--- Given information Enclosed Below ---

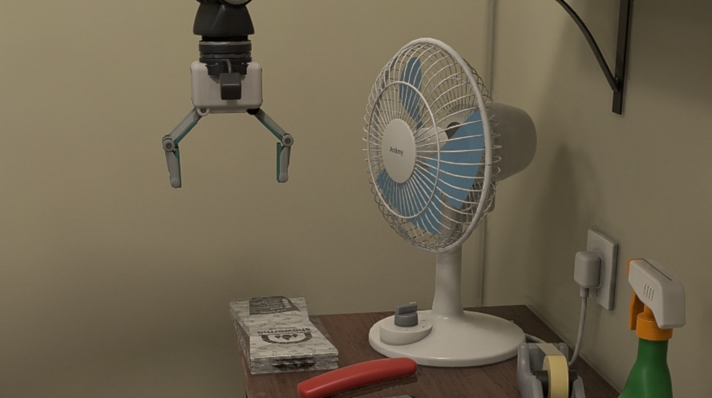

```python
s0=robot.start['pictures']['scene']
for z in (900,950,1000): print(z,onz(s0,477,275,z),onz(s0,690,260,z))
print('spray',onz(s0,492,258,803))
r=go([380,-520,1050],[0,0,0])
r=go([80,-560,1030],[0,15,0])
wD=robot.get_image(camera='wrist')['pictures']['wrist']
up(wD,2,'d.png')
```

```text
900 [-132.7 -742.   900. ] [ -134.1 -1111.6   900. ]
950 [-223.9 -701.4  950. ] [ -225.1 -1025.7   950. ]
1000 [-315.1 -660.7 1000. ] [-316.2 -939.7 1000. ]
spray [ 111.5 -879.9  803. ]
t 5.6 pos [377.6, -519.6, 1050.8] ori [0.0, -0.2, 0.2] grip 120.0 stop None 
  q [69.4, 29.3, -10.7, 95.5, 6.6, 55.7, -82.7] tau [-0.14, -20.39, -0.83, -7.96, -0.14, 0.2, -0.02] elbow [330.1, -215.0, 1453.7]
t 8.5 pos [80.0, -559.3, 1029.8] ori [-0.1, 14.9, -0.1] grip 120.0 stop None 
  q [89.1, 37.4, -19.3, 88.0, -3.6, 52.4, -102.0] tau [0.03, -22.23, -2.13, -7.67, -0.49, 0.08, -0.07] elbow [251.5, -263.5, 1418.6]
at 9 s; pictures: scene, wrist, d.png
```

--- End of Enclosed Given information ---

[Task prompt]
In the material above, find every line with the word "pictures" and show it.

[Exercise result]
s0=robot.start['pictures']['scene']
wD=robot.get_image(camera='wrist')['pictures']['wrist']
at 9 s; pictures: scene, wrist, d.png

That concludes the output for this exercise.